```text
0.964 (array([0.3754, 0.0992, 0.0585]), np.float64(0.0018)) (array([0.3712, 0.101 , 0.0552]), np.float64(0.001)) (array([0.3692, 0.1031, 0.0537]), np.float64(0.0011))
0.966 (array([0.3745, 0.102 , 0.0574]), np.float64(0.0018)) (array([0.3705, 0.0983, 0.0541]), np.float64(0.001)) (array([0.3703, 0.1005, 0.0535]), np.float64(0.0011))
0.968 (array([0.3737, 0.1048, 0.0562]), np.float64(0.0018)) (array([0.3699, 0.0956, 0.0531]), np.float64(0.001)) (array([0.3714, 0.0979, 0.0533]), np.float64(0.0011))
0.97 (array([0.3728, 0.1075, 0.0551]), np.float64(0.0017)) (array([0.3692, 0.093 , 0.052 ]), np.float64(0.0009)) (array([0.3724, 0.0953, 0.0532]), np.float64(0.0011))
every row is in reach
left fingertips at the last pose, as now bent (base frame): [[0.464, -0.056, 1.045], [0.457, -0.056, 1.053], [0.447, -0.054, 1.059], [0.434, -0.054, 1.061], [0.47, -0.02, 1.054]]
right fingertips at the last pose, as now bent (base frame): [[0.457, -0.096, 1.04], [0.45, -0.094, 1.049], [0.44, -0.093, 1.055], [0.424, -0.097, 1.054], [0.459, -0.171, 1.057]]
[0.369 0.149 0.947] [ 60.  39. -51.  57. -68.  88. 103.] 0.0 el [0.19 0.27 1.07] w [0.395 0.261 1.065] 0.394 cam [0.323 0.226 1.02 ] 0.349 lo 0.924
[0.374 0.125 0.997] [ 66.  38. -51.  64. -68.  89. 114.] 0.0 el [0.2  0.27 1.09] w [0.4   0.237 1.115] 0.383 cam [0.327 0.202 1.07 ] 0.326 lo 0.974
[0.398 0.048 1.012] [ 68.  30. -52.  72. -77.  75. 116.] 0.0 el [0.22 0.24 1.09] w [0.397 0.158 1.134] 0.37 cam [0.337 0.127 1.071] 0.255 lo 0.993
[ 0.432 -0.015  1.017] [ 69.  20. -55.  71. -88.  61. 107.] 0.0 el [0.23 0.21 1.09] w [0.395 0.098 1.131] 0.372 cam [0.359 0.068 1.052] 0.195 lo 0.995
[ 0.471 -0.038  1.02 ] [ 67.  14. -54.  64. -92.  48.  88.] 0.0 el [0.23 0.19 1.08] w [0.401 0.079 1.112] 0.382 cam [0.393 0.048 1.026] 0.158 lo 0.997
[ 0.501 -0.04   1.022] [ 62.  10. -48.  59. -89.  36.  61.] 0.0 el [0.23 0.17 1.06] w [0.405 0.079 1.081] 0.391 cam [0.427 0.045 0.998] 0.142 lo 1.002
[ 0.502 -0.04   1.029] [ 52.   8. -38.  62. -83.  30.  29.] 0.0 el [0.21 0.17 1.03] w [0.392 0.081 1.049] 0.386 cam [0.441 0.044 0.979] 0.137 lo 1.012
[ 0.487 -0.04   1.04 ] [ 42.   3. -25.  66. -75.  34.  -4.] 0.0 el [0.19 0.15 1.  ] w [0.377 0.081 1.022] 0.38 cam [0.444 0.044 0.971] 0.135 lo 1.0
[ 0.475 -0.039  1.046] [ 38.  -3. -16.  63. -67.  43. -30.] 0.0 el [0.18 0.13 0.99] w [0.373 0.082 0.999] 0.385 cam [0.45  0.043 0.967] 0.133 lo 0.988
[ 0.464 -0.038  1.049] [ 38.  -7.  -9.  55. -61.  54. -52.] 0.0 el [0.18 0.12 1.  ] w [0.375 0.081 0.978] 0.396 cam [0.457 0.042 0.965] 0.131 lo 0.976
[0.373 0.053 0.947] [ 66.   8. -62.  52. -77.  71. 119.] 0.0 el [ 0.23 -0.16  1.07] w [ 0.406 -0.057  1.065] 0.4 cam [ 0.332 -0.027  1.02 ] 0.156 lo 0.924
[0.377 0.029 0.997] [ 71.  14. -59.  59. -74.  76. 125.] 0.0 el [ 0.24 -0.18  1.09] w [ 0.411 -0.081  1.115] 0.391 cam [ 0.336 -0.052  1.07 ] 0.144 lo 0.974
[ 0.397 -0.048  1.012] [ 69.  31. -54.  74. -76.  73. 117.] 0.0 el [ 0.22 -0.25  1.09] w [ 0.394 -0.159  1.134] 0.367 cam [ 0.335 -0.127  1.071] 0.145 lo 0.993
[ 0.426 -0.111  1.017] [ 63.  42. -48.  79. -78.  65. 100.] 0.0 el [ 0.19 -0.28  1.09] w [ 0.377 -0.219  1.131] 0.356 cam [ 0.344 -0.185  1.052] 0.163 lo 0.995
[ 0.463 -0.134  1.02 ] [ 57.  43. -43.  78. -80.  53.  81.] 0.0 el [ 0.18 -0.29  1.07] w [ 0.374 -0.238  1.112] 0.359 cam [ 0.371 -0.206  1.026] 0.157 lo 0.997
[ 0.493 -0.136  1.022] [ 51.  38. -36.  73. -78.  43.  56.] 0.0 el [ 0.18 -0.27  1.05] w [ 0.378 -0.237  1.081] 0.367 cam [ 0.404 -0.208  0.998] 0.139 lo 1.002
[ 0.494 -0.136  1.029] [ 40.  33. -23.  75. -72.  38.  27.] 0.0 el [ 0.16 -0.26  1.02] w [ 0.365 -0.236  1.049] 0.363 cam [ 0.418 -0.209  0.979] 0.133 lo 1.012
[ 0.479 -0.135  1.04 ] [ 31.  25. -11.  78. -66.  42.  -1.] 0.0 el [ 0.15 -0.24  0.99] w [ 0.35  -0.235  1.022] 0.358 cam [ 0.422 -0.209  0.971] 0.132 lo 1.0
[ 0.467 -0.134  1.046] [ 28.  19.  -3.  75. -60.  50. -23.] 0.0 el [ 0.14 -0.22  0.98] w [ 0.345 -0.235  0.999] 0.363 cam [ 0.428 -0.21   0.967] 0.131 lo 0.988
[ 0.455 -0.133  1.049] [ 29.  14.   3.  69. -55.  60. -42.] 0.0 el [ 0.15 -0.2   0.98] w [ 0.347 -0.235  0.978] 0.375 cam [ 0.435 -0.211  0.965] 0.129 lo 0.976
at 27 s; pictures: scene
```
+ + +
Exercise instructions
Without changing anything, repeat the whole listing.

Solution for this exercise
```text
0.964 (array([0.3754, 0.0992, 0.0585]), np.float64(0.0018)) (array([0.3712, 0.101 , 0.0552]), np.float64(0.001)) (array([0.3692, 0.1031, 0.0537]), np.float64(0.0011))
0.966 (array([0.3745, 0.102 , 0.0574]), np.float64(0.0018)) (array([0.3705, 0.0983, 0.0541]), np.float64(0.001)) (array([0.3703, 0.1005, 0.0535]), np.float64(0.0011))
0.968 (array([0.3737, 0.1048, 0.0562]), np.float64(0.0018)) (array([0.3699, 0.0956, 0.0531]), np.float64(0.001)) (array([0.3714, 0.0979, 0.0533]), np.float64(0.0011))
0.97 (array([0.3728, 0.1075, 0.0551]), np.float64(0.0017)) (array([0.3692, 0.093 , 0.052 ]), np.float64(0.0009)) (array([0.3724, 0.0953, 0.0532]), np.float64(0.0011))
every row is in reach
left fingertips at the last pose, as now bent (base frame): [[0.464, -0.056, 1.045], [0.457, -0.056, 1.053], [0.447, -0.054, 1.059], [0.434, -0.054, 1.061], [0.47, -0.02, 1.054]]
right fingertips at the last pose, as now bent (base frame): [[0.457, -0.096, 1.04], [0.45, -0.094, 1.049], [0.44, -0.093, 1.055], [0.424, -0.097, 1.054], [0.459, -0.171, 1.057]]
[0.369 0.149 0.947] [ 60.  39. -51.  57. -68.  88. 103.] 0.0 el [0.19 0.27 1.07] w [0.395 0.261 1.065] 0.394 cam [0.323 0.226 1.02 ] 0.349 lo 0.924
[0.374 0.125 0.997] [ 66.  38. -51.  64. -68.  89. 114.] 0.0 el [0.2  0.27 1.09] w [0.4   0.237 1.115] 0.383 cam [0.327 0.202 1.07 ] 0.326 lo 0.974
[0.398 0.048 1.012] [ 68.  30. -52.  72. -77.  75. 116.] 0.0 el [0.22 0.24 1.09] w [0.397 0.158 1.134] 0.37 cam [0.337 0.127 1.071] 0.255 lo 0.993
[ 0.432 -0.015  1.017] [ 69.  20. -55.  71. -88.  61. 107.] 0.0 el [0.23 0.21 1.09] w [0.395 0.098 1.131] 0.372 cam [0.359 0.068 1.052] 0.195 lo 0.995
[ 0.471 -0.038  1.02 ] [ 67.  14. -54.  64. -92.  48.  88.] 0.0 el [0.23 0.19 1.08] w [0.401 0.079 1.112] 0.382 cam [0.393 0.048 1.026] 0.158 lo 0.997
[ 0.501 -0.04   1.022] [ 62.  10. -48.  59. -89.  36.  61.] 0.0 el [0.23 0.17 1.06] w [0.405 0.079 1.081] 0.391 cam [0.427 0.045 0.998] 0.142 lo 1.002
[ 0.502 -0.04   1.029] [ 52.   8. -38.  62. -83.  30.  29.] 0.0 el [0.21 0.17 1.03] w [0.392 0.081 1.049] 0.386 cam [0.441 0.044 0.979] 0.137 lo 1.012
[ 0.487 -0.04   1.04 ] [ 42.   3. -25.  66. -75.  34.  -4.] 0.0 el [0.19 0.15 1.  ] w [0.377 0.081 1.022] 0.38 cam [0.444 0.044 0.971] 0.135 lo 1.0
[ 0.475 -0.039  1.046] [ 38.  -3. -16.  63. -67.  43. -30.] 0.0 el [0.18 0.13 0.99] w [0.373 0.082 0.999] 0.385 cam [0.45  0.043 0.967] 0.133 lo 0.988
[ 0.464 -0.038  1.049] [ 38.  -7.  -9.  55. -61.  54. -52.] 0.0 el [0.18 0.12 1.  ] w [0.375 0.081 0.978] 0.396 cam [0.457 0.042 0.965] 0.131 lo 0.976
[0.373 0.053 0.947] [ 66.   8. -62.  52. -77.  71. 119.] 0.0 el [ 0.23 -0.16  1.07] w [ 0.406 -0.057  1.065] 0.4 cam [ 0.332 -0.027  1.02 ] 0.156 lo 0.924
[0.377 0.029 0.997] [ 71.  14. -59.  59. -74.  76. 125.] 0.0 el [ 0.24 -0.18  1.09] w [ 0.411 -0.081  1.115] 0.391 cam [ 0.336 -0.052  1.07 ] 0.144 lo 0.974
[ 0.397 -0.048  1.012] [ 69.  31. -54.  74. -76.  73. 117.] 0.0 el [ 0.22 -0.25  1.09] w [ 0.394 -0.159  1.134] 0.367 cam [ 0.335 -0.127  1.071] 0.145 lo 0.993
[ 0.426 -0.111  1.017] [ 63.  42. -48.  79. -78.  65. 100.] 0.0 el [ 0.19 -0.28  1.09] w [ 0.377 -0.219  1.131] 0.356 cam [ 0.344 -0.185  1.052] 0.163 lo 0.995
[ 0.463 -0.134  1.02 ] [ 57.  43. -43.  78. -80.  53.  81.] 0.0 el [ 0.18 -0.29  1.07] w [ 0.374 -0.238  1.112] 0.359 cam [ 0.371 -0.206  1.026] 0.157 lo 0.997
[ 0.493 -0.136  1.022] [ 51.  38. -36.  73. -78.  43.  56.] 0.0 el [ 0.18 -0.27  1.05] w [ 0.378 -0.237  1.081] 0.367 cam [ 0.404 -0.208  0.998] 0.139 lo 1.002
[ 0.494 -0.136  1.029] [ 40.  33. -23.  75. -72.  38.  27.] 0.0 el [ 0.16 -0.26  1.02] w [ 0.365 -0.236  1.049] 0.363 cam [ 0.418 -0.209  0.979] 0.133 lo 1.012
[ 0.479 -0.135  1.04 ] [ 31.  25. -11.  78. -66.  42.  -1.] 0.0 el [ 0.15 -0.24  0.99] w [ 0.35  -0.235  1.022] 0.358 cam [ 0.422 -0.209  0.971] 0.132 lo 1.0
[ 0.467 -0.134  1.046] [ 28.  19.  -3.  75. -60.  50. -23.] 0.0 el [ 0.14 -0.22  0.98] w [ 0.345 -0.235  0.999] 0.363 cam [ 0.428 -0.21   0.967] 0.131 lo 0.988
[ 0.455 -0.133  1.049] [ 29.  14.   3.  69. -55.  60. -42.] 0.0 el [ 0.15 -0.2   0.98] w [ 0.347 -0.235  0.978] 0.375 cam [ 0.435 -0.211  0.965] 0.129 lo 0.976
at 27 s; pictures: scene
```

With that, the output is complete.